This Week: The Rum Diary, Steven Spielberg's War Horse, Adam Sandler in drag, and more.
The newest Rum Diary poster looks a liiiittle closer to the tone of the book, but it still seems... I don't know... cutesy ("he's only wearing one sock, lol!"). But I don't know what I expected. At some point, we've all got to face that they're not going to put a girl getting gang raped on the poster. Also, I realize this wouldn't be accurate to the source material, but it'd be awesome if Johnny Depp was wearing that big lizard tail from Fear and Loathing. And if anyone knows where I can get one of those, please, inquire within. I don't have money, but I'm willing to barter. (*bats eyes, tries to do sexy dance, trips over cat*)

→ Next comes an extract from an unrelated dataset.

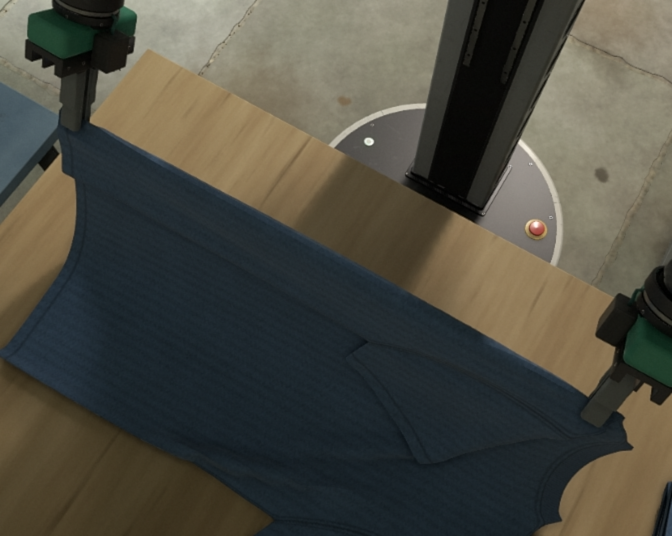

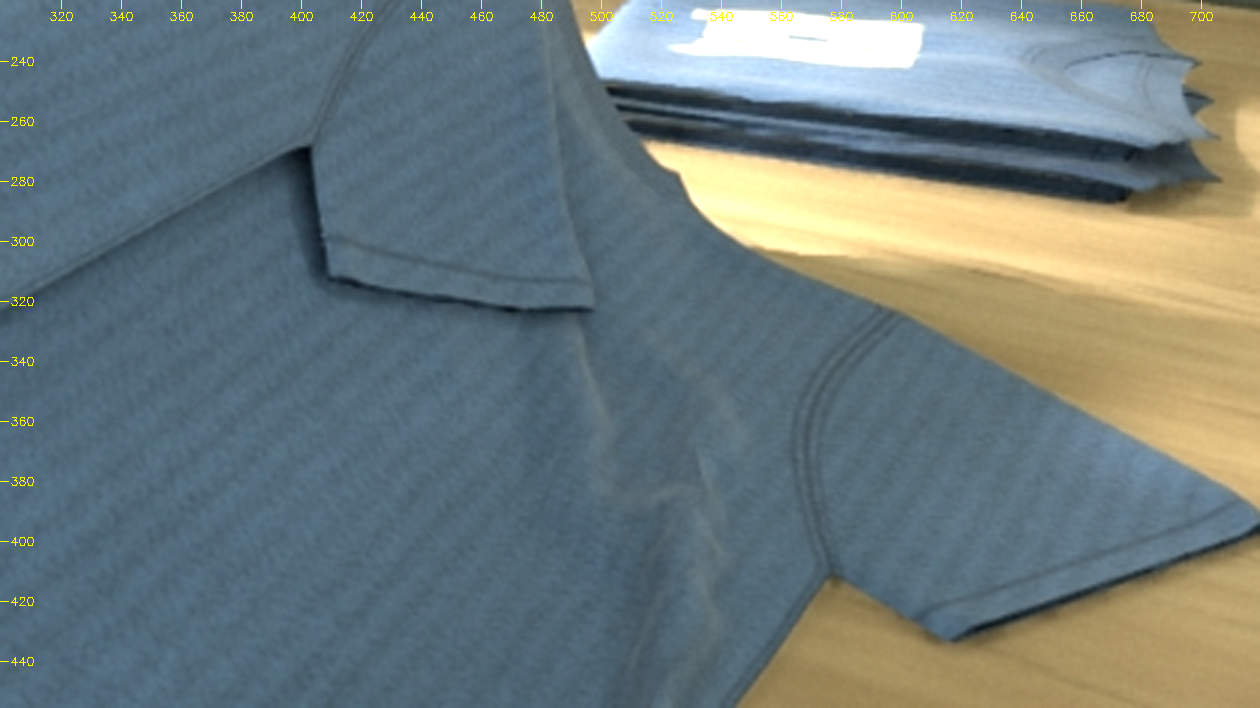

STEVEN SPIELBERG'S WAR HORSE! This could be the Dolphin Tale of horse war movies! TELL ME ABOUT THE FOG OF WAR, YOU GALLANT BEAST! "NEEEIIIGH, young men die, NEEEEIIIGH! YUM, OATS!"
In related news, in Real Steel, Hugh Jackman is clearly the Marine Biologist Harry Connick Jr. of robot boxing instructors. I look forward to examining all future films through the lens of Dolphin Tale.
Somewhere in Hollywood, there's an agent or a producer telling a young actor why he won't get representation, or a screenwriter that her script isn't good enough, while this poster adorns the wall.
[via WAMG]
I could probably finish two or three more posts a day if I stopped making stupid Photoshops, but I just can't help myself.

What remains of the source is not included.